If the fictitious Fasano were a television detective, forensic examiners would arrive in moments with high-tech tools and search the phone on the spot. Fasano would have the information he needed in 15 minutes and he’d solve the entire case within the hour. Here’s the reality: Detectives don’t carry forensic tool kits that let them search mobile devices. Instead, they photograph the scene and then remove the phone. But this procedure is riddled with pitfalls.
A detective who finds a mobile phone at a crime scene immediately has a decision to make—whether to turn the phone off or leave it on. If he turns it off, the investigator in the lab may have to deal with a password prompt when the phone restarts (60 percent of people password-protect their phones, according to a 2009 study by Credant Technologies). If the detective leaves it on, the phone could receive calls and text messages during the drive to the lab, which could force the device to overwrite information inadvertently. It’s even possible that someone connected to the crime may hit the phone with a text or e-mail ”bomb” that floods the phone’s memory with messages that crowd out all other previous calls from the log.
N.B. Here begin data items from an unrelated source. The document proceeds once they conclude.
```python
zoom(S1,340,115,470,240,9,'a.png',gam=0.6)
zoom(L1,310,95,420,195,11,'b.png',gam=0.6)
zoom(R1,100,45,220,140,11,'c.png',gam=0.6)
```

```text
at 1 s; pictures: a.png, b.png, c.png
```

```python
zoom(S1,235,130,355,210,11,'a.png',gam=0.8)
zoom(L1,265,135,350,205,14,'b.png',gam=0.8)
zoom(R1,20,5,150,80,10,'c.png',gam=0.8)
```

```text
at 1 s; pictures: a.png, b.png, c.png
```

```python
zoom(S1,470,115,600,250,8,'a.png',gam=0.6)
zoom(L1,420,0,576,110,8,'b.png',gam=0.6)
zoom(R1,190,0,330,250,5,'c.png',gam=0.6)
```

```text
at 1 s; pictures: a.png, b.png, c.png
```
To prevent that, the detective could leave the phone on and place it in a metal-mesh shielding bag to block all signals. Indeed, such products are readily available. But even that tactic would cause problems. Placing the phone in such a bag would erase vital location information stored by certain kinds of phones—after searching for a signal for a while, the phone would give up and zero out the register that holds location data. Bagging the phone would also drain the battery faster, because the phone, trying in vain to lock on to a tower, would boost its transmitting power to the maximum. And these preservation bags aren’t completely impervious to wireless signals. Drive within a few dozen meters of a cellphone tower and all bets are off.
Back to Fasano (who, along with the others named in this article, is a fictional character based on actual cases I’ve come across in my work consulting for federal, state, and local law enforcement agencies). Fasano photographs the scene and takes the cellphone. Because the phone is already on and at least 75 percent charged, he leaves it on, without a shielding bag, taking the risk that incoming calls may overwrite evidence. He races to the forensic lab.
At the lab, Fasano tells the forensic examiner, Marla McKenna, about the phone and its relationship to the crime scene. McKenna tells Fasano the exam will take several hours. Then she photographs the front and back of the phone and takes a close-up of the screen. She notes the name of the manufacturer—HTC—and the carrier branded on the phone’s case. She looks through her selection of nearly 100 different data cables, hunting for one that will fit. She’ll need a charging cable soon as well.
She’s not sure of the model number; that’s usually stamped under the battery, and she’s not ready to remove the battery and kill the power. She goes online to look at phones by HTC, trying to home in on the model by matching its styling with the pictures on the screen. She decides it’s an HTC Magic—an Android-powered touch phone. Only now can she determine what hardware and software tools to use to examine this phone.